No Brasil, o VSR é responsável por cerca de 75% dos casos de bronquiolite e por 40 % dos casos de pneumonia em crianças menores de dois anos em períodos sazonais (outono-inverno). Em 2025, de acordo com dados do Ministério da Saúde, foram registrados 43.946 casos de SRAG por VSR, com 36.218 hospitalizações em menores de dois anos, representando 82,5 % dos registros de SRAG por VSR em crianças pequenas.
O que é a bronquiolite?
Muito comum em bebês menores de 2 anos, a bronquiolite é a infecção viral das pequenas vias aéreas (bronquíolos). É causada principalmente pelo VSR, com maior circulação entre março e junho no Brasil. Os sintomas se iniciam como um resfriado e costumam evoluir rapidamente entre o primeiro e terceiro dia, com piora ao redor do quinto dia de doença.

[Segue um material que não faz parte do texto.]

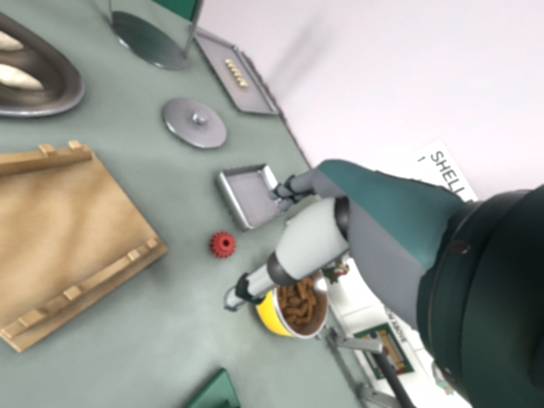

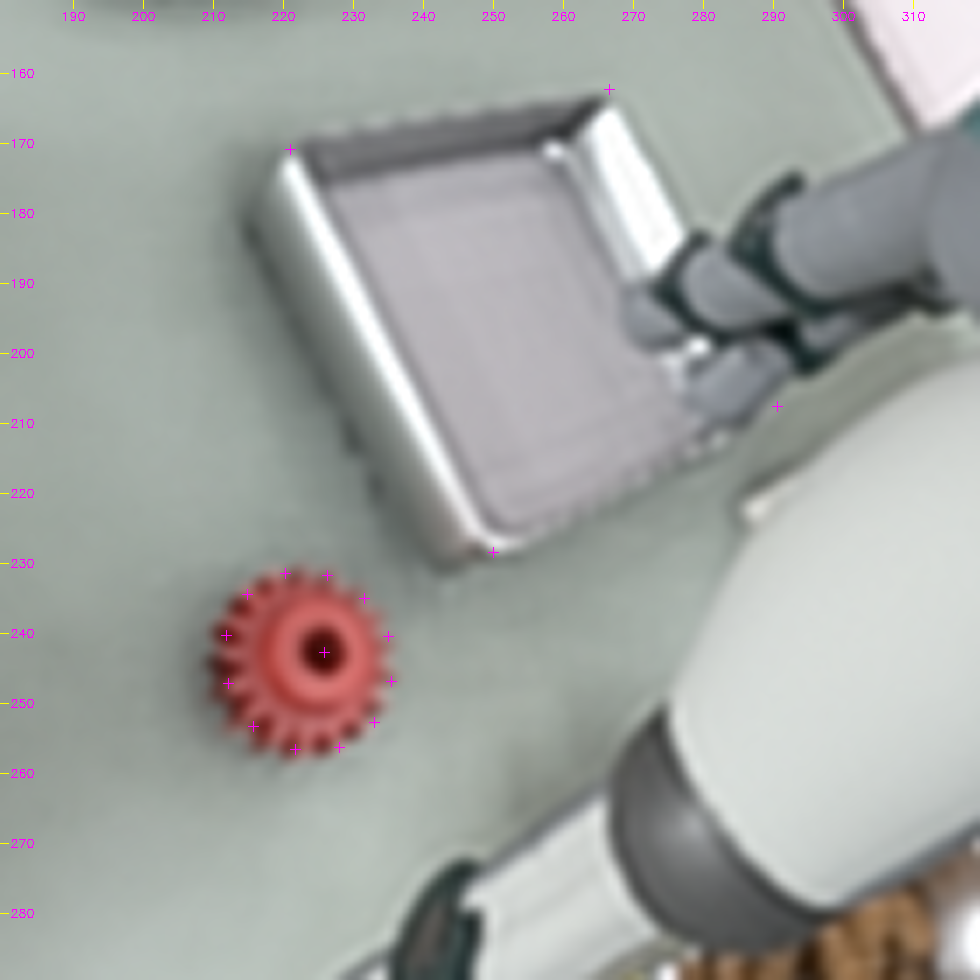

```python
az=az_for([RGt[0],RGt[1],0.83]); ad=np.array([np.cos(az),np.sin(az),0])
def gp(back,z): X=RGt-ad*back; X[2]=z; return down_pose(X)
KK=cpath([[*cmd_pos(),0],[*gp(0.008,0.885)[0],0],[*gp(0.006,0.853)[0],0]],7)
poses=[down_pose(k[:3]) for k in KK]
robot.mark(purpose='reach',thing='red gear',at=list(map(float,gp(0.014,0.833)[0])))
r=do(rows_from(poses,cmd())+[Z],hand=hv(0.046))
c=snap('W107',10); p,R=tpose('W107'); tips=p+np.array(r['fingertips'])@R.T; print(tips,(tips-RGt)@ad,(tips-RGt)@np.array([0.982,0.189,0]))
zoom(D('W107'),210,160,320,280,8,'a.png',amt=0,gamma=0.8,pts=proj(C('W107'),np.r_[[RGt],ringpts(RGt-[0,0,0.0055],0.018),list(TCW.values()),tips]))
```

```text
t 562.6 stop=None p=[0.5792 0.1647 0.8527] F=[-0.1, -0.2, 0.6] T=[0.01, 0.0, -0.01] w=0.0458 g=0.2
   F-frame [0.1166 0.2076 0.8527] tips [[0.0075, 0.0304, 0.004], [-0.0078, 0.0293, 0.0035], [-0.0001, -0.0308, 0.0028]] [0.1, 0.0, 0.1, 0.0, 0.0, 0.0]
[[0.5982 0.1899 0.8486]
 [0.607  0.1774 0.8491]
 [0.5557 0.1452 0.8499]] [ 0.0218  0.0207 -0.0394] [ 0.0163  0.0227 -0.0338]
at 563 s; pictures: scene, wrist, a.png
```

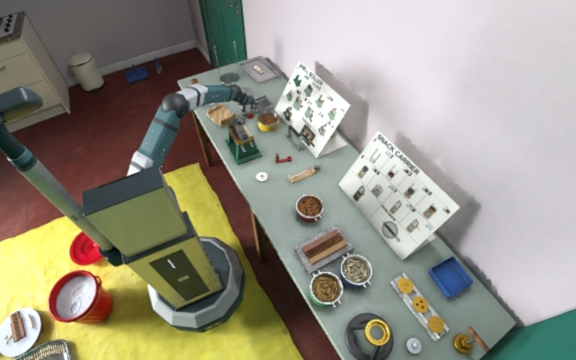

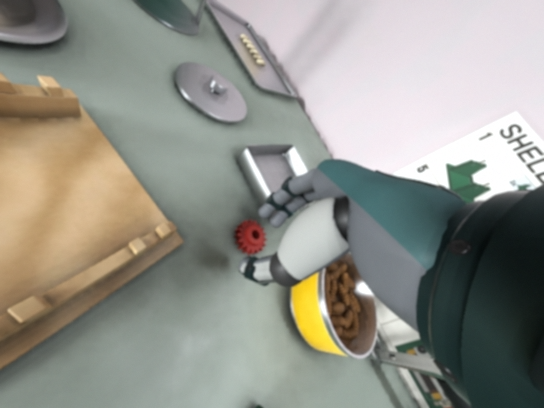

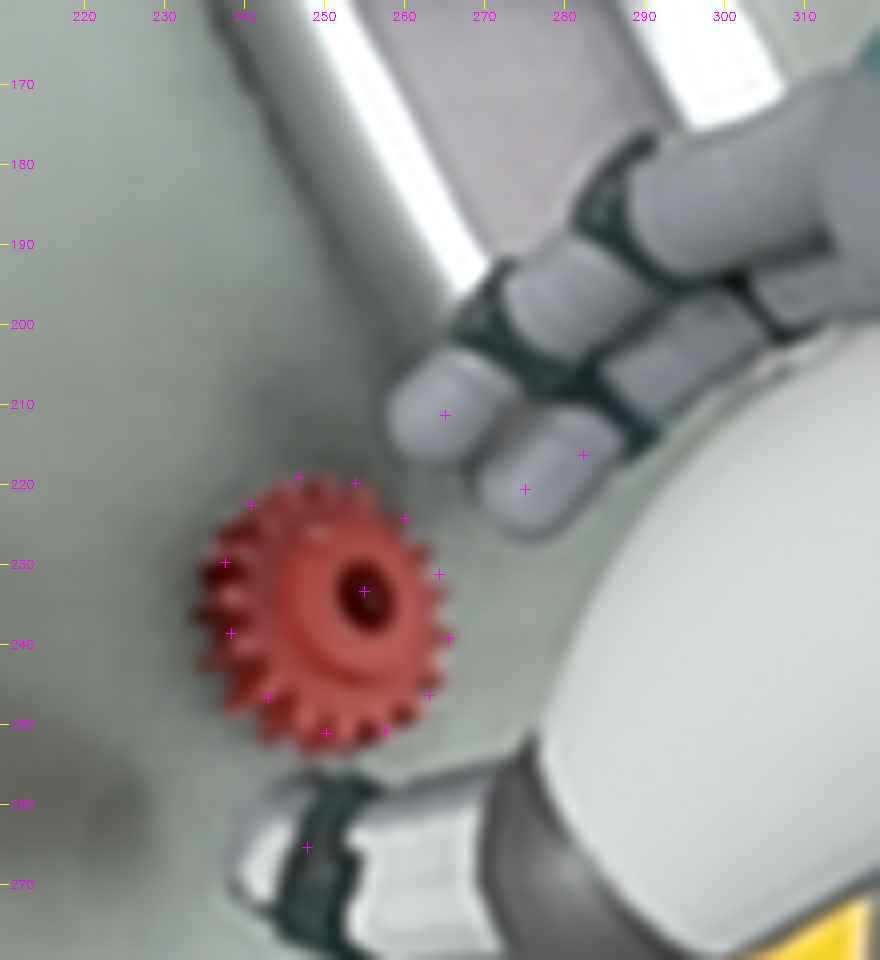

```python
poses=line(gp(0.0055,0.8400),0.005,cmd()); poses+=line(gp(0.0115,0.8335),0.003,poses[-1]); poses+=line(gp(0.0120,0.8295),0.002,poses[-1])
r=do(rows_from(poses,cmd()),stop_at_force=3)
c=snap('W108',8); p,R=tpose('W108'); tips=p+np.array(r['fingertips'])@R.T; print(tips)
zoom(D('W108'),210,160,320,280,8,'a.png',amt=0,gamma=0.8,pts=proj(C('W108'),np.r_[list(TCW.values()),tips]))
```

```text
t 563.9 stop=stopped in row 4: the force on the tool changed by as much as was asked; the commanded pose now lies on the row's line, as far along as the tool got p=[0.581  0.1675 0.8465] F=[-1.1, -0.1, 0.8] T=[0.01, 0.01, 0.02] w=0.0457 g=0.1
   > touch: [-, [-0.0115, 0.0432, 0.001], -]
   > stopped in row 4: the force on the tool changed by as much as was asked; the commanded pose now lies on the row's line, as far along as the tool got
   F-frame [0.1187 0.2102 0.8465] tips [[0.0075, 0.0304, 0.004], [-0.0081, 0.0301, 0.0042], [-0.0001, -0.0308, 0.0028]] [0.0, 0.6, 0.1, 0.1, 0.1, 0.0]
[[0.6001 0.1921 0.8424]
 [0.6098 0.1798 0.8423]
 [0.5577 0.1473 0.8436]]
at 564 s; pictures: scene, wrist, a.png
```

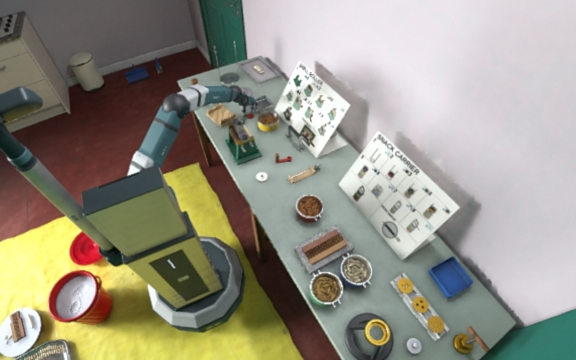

Os sinais de gravidade incluem respiração acelerada, dificuldade para respirar, gemência, esforço abdominal e dificuldade para mamar. Em lactentes menores de 3 meses, pode haver episódios de apneia. “Cerca de metade das mortes por bronquiolite ocorre em bebês com menos de 6 meses, e é justamente essa faixa etária que mais se beneficia de estratégias preventivas,” afirma a pediatra Dra. Anna Dominguez Bohn.

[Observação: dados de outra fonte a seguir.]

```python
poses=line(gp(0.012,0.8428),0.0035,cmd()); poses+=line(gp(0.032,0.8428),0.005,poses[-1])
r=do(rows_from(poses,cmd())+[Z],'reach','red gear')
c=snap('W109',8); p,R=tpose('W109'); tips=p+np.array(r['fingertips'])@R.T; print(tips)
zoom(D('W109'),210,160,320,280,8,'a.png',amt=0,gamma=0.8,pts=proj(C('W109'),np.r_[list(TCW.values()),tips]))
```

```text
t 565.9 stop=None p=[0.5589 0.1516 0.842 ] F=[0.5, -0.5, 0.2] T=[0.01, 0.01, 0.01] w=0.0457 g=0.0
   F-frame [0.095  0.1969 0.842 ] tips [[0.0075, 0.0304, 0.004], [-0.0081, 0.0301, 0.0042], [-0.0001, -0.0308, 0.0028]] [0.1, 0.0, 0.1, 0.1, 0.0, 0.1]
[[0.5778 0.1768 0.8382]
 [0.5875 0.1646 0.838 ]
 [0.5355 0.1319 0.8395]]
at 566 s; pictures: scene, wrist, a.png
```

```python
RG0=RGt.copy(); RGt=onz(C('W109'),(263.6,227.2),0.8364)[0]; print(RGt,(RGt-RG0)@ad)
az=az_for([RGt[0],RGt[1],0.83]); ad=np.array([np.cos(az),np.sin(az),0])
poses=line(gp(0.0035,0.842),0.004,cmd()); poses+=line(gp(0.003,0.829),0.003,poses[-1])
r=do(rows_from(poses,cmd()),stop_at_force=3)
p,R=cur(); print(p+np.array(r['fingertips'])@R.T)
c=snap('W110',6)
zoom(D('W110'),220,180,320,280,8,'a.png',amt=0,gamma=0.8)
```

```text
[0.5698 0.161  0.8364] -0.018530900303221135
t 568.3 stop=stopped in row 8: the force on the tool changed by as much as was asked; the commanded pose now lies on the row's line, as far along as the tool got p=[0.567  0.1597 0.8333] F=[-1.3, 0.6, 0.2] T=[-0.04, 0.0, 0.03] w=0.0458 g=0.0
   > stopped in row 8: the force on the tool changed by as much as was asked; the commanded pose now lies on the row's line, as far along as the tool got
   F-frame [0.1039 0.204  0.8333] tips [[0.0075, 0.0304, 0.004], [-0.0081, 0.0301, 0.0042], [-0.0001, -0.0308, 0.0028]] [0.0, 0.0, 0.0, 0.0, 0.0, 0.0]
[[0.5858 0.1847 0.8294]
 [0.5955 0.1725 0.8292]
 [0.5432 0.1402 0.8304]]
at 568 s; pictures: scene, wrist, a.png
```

Como prevenir bebês contra a doença?
Atualmente, o Brasil conta agora com duas formas de prevenção que atuam de maneira complementar no combate ao VSR. A primeira é a vacina para gestantes, chamada Abrysvo, aplicada entre a 32ª e a 36ª semana de gestação. Essa vacina está disponível no Sistema Único de Saúde (SUS) desde dezembro de 2025. Estudos clínicos mostram 81,8 % de eficácia na prevenção de doenças respiratórias graves causadas pelo VSR nos três primeiros meses de vida do bebê.
A segunda é o anticorpo monoclonal para bebês, chamado nirsevimab. Aplica-se em dose única, oferecendo proteção imediata. Ele está disponível pelo SUS para recém-nascidos prematuros com até 36 semanas e 6 dias de idade e para crianças de até 23 meses com comorbidades específicas, incluindo cardiopatia congênita, broncodisplasia, imunocomprometimento grave, Síndrome de Down, fibrose cística, doença neuromuscular e anomalias das vias aéreas. Na rede particular, o anticorpo pode chegar a qualquer bebê, especialmente quando a mãe não recebeu a vacinação materna, garantindo uma proteção adicional.
Estudos realizados demonstram que o nirsevimab reduz significativamente o número de internações hospitalares. Dados oficiais do CDC de novembro de 2025 mostram que a eficácia do anticorpo é de 80% na prevenção de internação em UTI pediátrica, 83 % na prevenção de falência respiratória e 87,1 % na redução da necessidade de suporte ventilatório, como ventilação mecânica ou CPAP. “Essas duas estratégias complementares devem mudar o cenário da próxima sazonalidade do VSR no Brasil, garantindo proteção ampla e imediata para os bebês mais vulneráveis,” afirma a especialista.
A importância da proteção
Dra. Anna reforça que as ofertas pelo SUS são fundamentais, pois garantem acesso universal às estratégias de prevenção. Isso ajuda a reduzir hospitalizações graves e protege os bebês em suas fases mais vulneráveis. “Gestantes e famílias de bebês pequenos devem se informar e aproveitar essas estratégias de proteção, entrando no outono-inverno com mais segurança e reduzindo significativamente os riscos de bronquiolite grave”, complementa.
Sobre a especialista
Dra. Anna Dominguez (CRM 150.572 | RQE 106869 / 1068691) é pediatra formada pela Universidade de São Paulo (USP). Possui especialização em Terapia Intensiva Pediátrica, Síndrome de Down, Neurociência e Desenvolvimento Infantil. Atualmente integra o corpo clínico do Hospital Israelita Albert Einstein, além de atuar nos hospitais Sírio-Libanês e Vila Nova Star.